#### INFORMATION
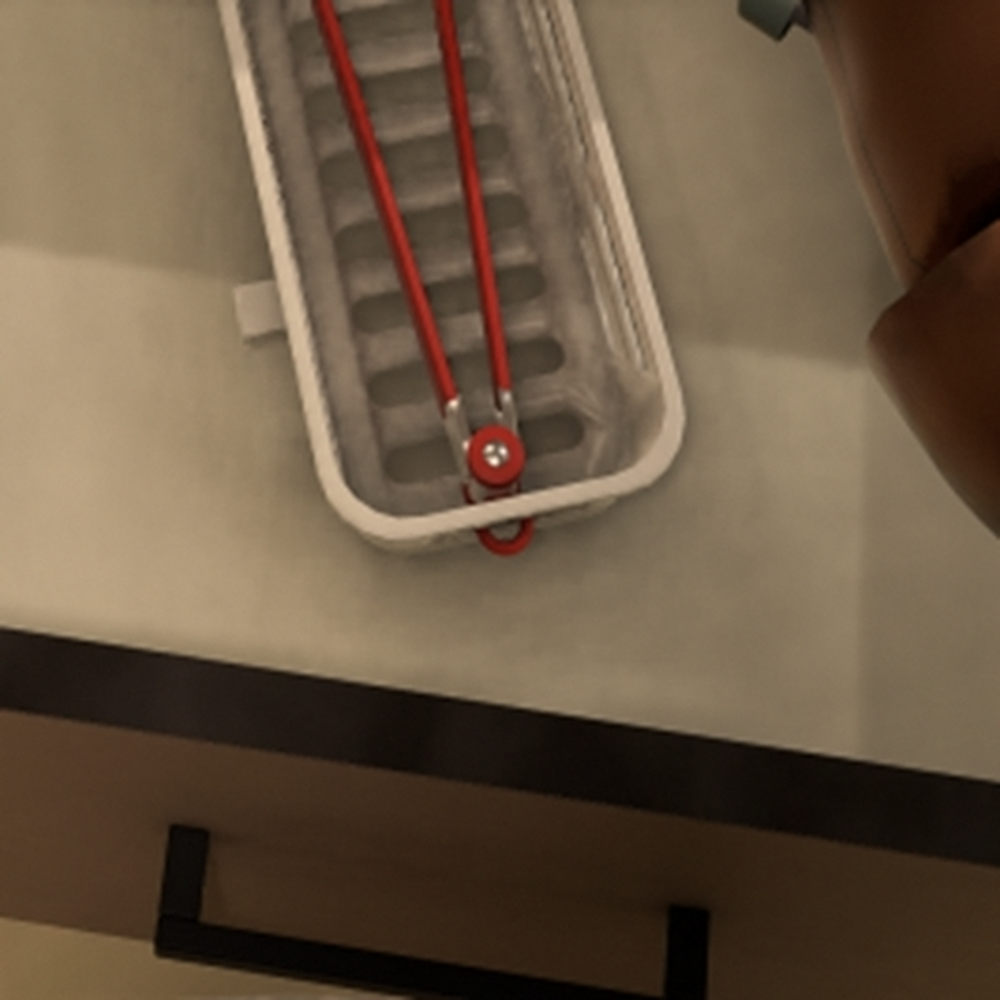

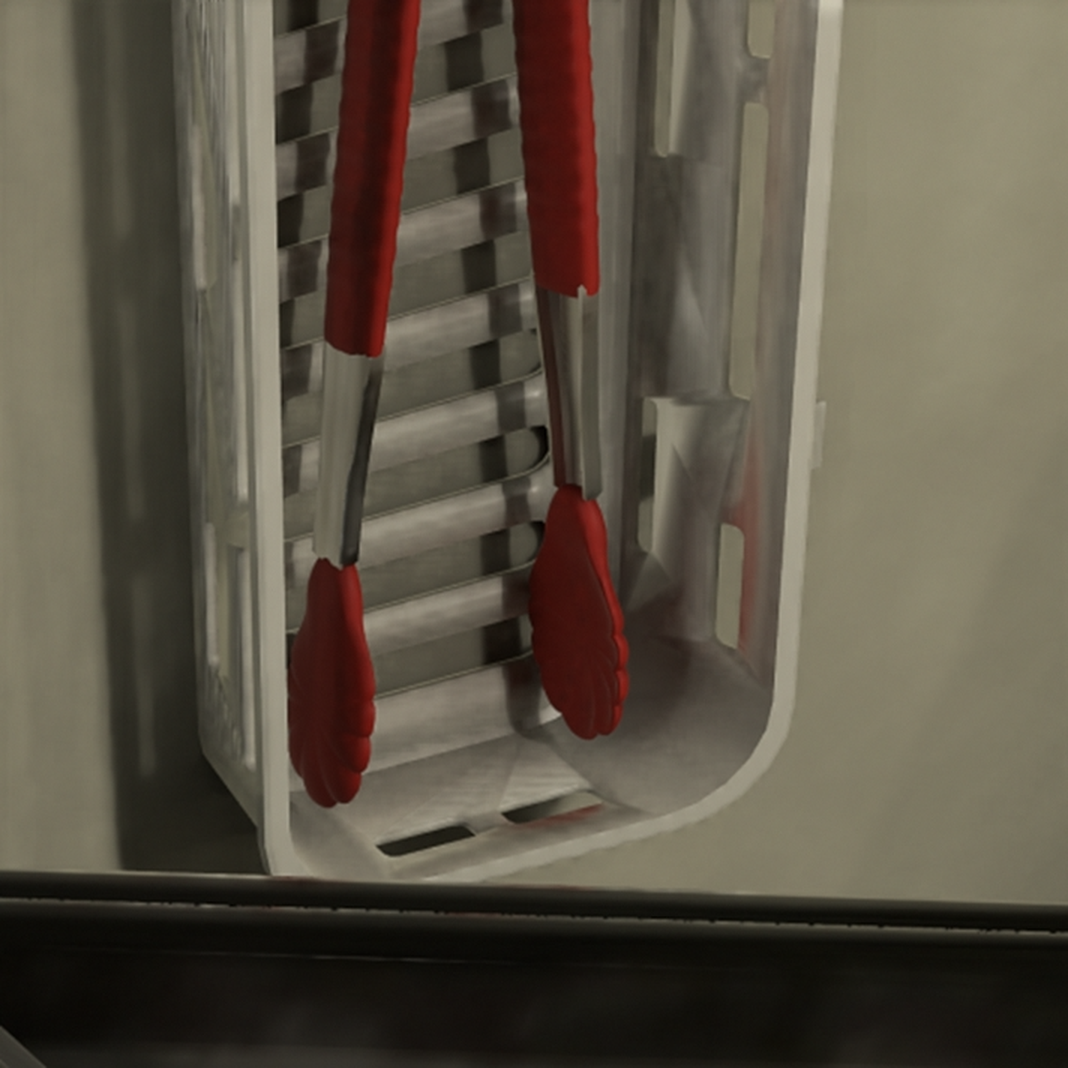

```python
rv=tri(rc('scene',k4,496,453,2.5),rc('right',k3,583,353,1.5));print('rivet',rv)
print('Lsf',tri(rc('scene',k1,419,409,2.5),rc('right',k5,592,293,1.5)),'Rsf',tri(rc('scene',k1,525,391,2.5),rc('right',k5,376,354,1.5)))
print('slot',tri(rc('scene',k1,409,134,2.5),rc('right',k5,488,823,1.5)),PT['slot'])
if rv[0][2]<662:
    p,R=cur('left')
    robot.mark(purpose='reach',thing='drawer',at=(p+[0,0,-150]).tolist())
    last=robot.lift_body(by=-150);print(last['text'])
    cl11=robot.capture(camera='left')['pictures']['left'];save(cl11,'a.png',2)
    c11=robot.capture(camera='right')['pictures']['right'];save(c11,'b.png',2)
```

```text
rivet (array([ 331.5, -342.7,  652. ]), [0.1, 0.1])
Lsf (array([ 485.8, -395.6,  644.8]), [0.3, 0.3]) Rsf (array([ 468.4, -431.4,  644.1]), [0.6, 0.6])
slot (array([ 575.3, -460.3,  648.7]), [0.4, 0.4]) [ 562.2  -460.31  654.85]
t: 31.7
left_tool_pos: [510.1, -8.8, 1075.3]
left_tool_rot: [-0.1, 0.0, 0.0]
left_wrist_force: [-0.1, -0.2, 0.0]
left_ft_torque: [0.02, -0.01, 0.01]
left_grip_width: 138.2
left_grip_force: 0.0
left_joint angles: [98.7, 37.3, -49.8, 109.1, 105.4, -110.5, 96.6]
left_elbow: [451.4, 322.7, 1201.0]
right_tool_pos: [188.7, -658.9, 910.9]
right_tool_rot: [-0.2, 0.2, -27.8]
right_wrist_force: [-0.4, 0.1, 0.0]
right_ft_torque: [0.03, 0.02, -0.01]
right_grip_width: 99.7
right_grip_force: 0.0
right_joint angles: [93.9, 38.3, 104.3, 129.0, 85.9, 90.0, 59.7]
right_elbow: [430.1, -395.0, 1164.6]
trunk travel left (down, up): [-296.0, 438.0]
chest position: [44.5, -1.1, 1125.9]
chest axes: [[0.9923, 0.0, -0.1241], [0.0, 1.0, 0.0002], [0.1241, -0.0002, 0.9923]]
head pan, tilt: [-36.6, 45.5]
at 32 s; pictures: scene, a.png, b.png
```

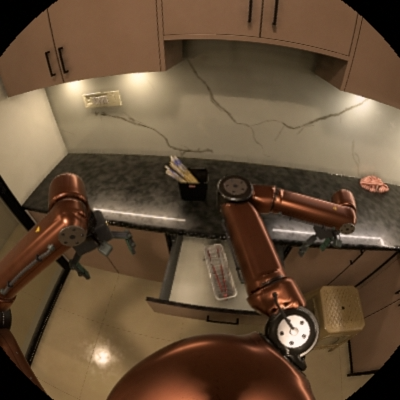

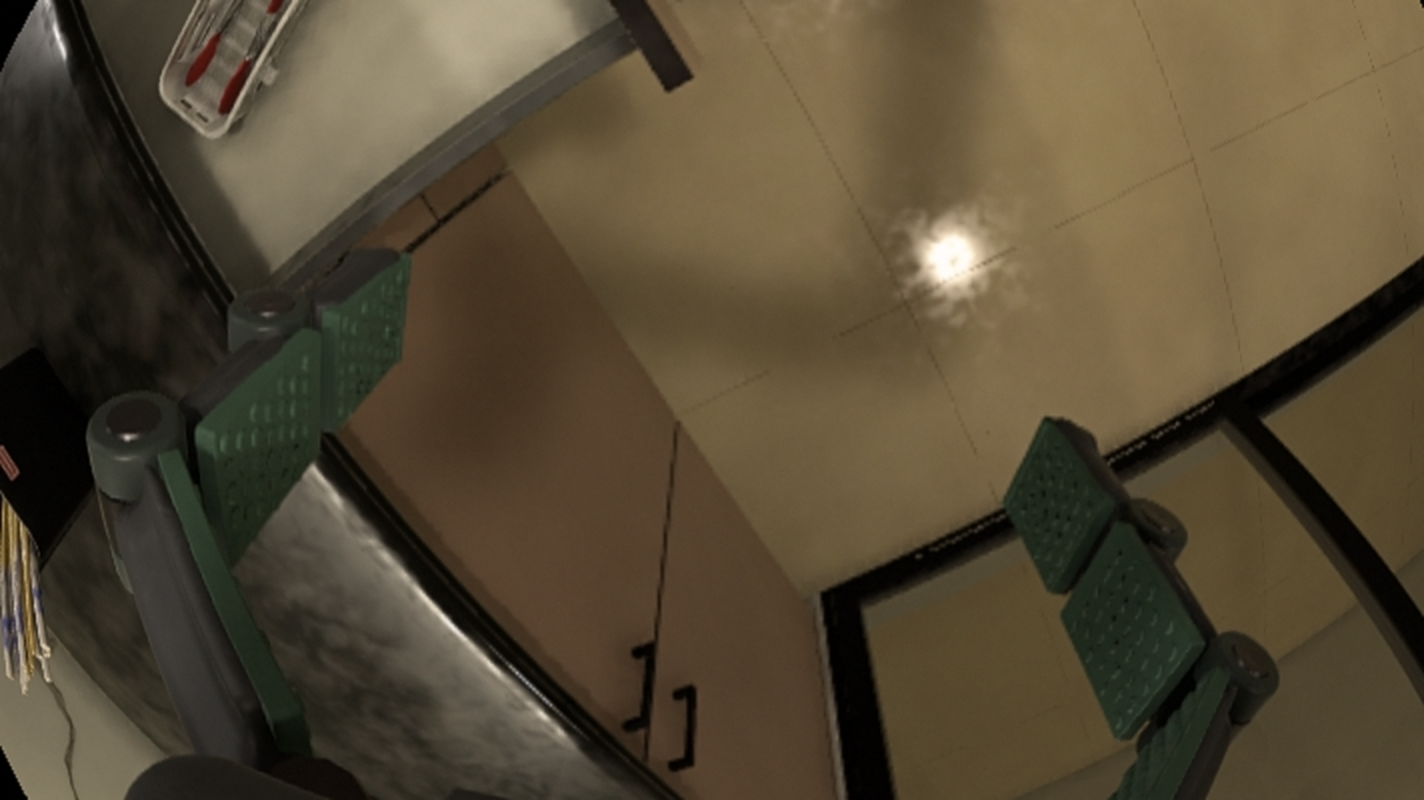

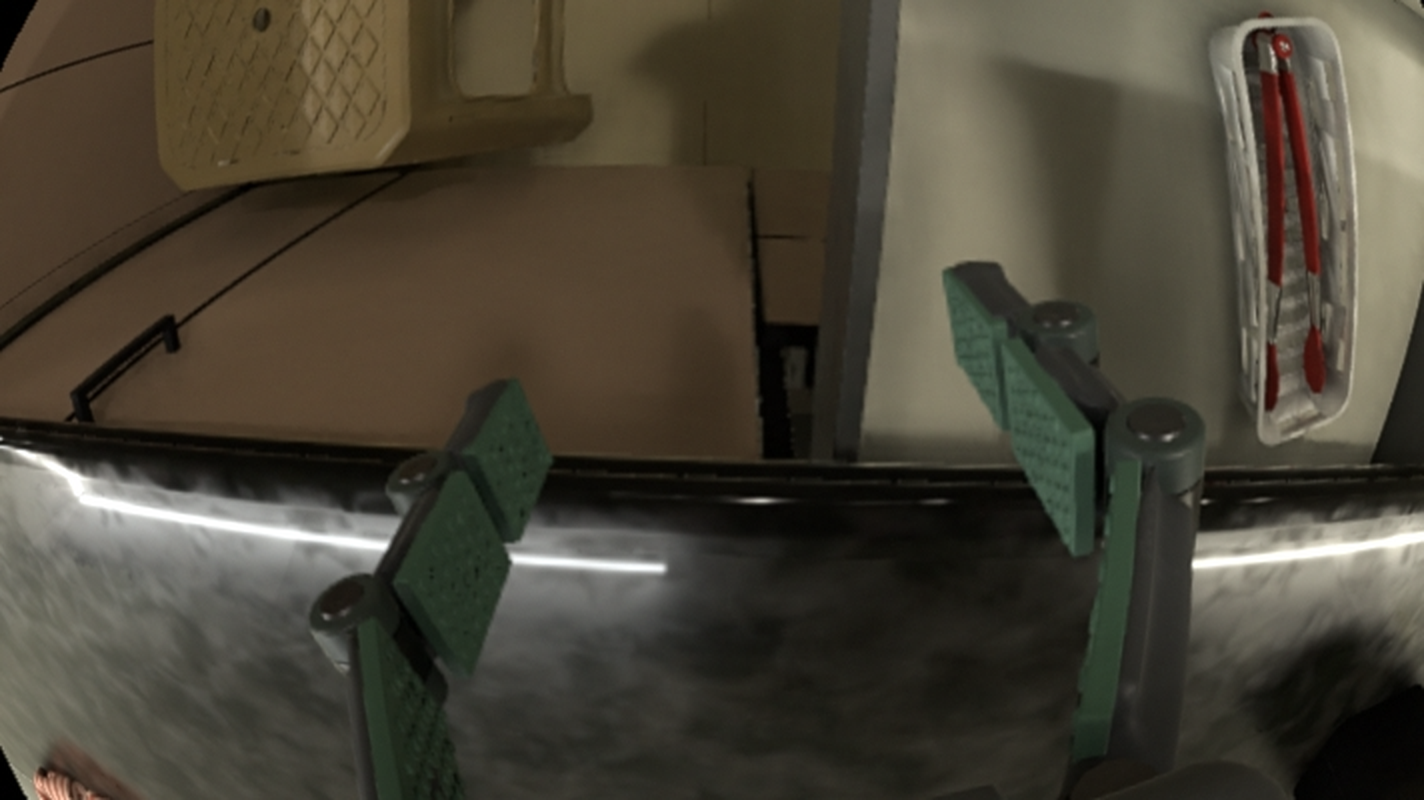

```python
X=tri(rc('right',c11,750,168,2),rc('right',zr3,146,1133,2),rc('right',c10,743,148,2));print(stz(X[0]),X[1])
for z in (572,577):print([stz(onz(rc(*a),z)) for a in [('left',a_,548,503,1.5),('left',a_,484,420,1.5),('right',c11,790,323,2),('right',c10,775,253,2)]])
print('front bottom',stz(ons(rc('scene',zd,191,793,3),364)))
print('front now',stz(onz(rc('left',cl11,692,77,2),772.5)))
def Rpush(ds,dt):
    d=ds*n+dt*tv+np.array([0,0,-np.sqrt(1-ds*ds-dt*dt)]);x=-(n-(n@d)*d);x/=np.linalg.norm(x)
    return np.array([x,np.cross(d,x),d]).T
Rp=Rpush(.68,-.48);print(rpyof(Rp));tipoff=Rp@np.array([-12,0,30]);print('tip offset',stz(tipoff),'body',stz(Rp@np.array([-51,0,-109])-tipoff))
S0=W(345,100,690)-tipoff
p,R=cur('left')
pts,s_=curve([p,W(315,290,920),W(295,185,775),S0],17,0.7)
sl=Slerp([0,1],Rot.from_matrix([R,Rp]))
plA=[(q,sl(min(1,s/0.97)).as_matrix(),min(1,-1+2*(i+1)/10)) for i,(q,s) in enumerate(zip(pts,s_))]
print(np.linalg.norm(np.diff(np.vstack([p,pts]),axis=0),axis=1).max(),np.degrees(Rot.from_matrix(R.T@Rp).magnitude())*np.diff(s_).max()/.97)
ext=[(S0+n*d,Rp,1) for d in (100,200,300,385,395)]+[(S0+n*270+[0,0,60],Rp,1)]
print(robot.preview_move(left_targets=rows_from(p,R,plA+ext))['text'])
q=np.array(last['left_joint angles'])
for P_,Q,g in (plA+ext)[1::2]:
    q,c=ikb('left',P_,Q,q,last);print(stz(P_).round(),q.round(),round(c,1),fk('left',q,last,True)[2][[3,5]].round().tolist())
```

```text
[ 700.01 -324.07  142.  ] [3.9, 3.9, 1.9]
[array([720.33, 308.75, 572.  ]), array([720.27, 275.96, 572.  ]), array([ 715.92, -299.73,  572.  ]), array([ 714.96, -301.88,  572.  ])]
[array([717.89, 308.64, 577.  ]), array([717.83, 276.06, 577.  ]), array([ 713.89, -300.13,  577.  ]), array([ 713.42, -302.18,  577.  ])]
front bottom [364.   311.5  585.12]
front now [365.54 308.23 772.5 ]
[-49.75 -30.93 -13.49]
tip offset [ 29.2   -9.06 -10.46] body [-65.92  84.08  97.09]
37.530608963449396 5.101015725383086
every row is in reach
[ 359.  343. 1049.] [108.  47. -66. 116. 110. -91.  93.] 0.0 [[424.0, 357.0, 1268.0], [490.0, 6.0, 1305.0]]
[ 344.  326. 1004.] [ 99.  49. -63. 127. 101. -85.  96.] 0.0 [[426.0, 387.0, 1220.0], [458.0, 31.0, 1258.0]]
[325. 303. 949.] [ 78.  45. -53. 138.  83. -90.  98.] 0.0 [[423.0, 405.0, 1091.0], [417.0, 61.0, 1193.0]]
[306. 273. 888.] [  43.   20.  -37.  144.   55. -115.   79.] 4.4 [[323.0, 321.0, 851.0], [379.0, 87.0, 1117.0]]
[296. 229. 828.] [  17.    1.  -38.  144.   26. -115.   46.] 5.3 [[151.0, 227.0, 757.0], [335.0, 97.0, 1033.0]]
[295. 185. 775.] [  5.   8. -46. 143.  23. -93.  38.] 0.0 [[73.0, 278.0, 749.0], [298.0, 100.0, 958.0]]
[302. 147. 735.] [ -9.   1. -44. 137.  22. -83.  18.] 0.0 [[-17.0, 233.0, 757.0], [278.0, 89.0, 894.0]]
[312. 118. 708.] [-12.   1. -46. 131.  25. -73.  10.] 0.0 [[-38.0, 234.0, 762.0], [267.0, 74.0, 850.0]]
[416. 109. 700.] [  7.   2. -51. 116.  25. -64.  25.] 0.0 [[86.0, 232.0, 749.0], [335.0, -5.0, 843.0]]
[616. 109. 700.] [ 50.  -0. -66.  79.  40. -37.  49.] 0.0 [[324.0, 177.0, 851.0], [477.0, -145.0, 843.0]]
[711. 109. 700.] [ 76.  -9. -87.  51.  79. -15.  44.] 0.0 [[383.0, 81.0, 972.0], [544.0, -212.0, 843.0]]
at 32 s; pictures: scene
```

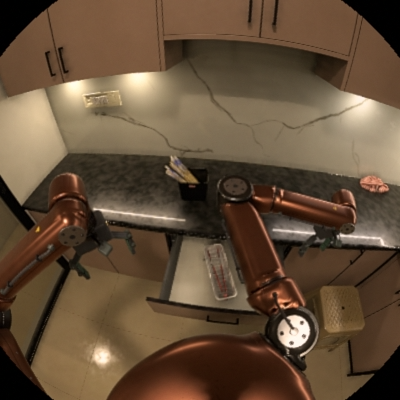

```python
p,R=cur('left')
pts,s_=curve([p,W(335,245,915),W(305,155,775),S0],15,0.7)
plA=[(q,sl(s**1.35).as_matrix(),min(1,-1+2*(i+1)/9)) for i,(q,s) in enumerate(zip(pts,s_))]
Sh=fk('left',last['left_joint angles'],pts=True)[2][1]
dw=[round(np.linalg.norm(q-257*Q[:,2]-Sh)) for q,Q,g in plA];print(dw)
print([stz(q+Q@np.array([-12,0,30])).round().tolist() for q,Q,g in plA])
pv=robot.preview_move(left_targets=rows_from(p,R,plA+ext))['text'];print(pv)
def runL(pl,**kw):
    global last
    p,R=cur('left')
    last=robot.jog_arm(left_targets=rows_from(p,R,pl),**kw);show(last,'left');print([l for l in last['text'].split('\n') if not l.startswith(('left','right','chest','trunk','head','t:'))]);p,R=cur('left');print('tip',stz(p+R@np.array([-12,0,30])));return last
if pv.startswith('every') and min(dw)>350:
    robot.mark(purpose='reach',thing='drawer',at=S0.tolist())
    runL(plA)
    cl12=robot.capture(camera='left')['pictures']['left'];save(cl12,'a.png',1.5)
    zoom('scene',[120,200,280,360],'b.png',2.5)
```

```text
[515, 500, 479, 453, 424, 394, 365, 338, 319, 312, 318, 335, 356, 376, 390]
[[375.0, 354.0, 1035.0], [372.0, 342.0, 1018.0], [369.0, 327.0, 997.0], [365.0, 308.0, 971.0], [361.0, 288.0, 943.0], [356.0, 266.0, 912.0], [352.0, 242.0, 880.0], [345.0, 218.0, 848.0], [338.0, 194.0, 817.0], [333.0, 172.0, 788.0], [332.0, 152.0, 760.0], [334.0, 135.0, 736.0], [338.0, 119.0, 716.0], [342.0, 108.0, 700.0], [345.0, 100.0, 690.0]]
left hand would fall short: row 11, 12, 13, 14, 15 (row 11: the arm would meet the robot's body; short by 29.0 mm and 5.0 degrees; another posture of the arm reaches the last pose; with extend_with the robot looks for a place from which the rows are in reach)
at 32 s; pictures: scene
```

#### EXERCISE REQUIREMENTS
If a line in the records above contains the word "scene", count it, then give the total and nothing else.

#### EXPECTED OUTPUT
8